While at a glance, monogastrics and ruminants appear similar, in reality it is quite to the contrary. Though both ingest primarily large amounts of fibre, their digestive systems vary greatly (Frandson, Wilke, & Fails, 2006). The major difference is obviously the rumen in ruminants, which functions as the fermentation chamber, rather than the large intestine in monogastrics (Frandson, Wilke, & Fails, 2006). Because of this, the majority of a ruminants digesta will have already been fermented by the microbes in the rumen before it reaches the stomach for enzymatic digestion (Frandson, Wilke, & Fails, 2006). Ruminants also "chew the cud", aiding in their easy digestion of fibre (Frandson, Wilke, & Fails, 2006).

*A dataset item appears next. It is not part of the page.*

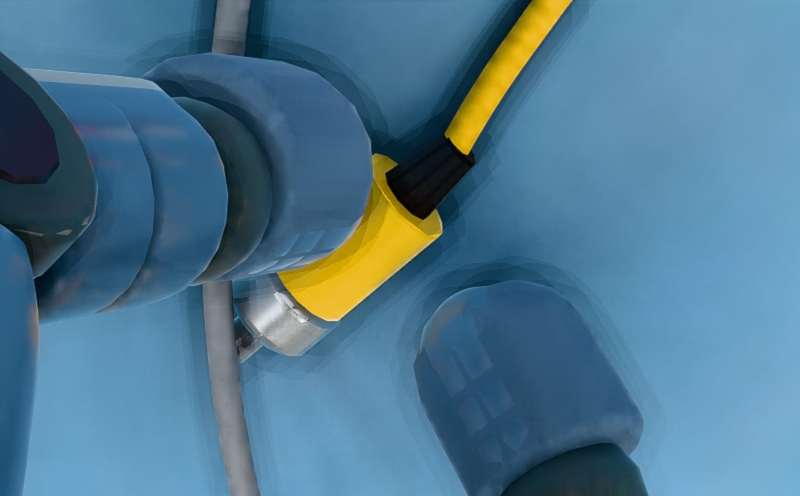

Due to these anatomical and physiological variations, monogastrics (horses) should be fed in an unique way (Konke, Kelleher, & Trevor-Jones, 1999). They should be fed smaller meals regularly (Jackson, 1998), as they have only a relatively small stomach, and feeding should be done with the aim of maintaining the important hindgut fermentation (Jackson, 1998). This includes maximising the amount of forage and adequate fibre intake, and not too much readily fermentable carbohydrates (Jackson, 1998). This, as well as feeding quality feeds and providing a good supply of fresh water, is essential for the health and wellbeing of the horse (Konke, Kelleher, & Trevor-Jones, 1999).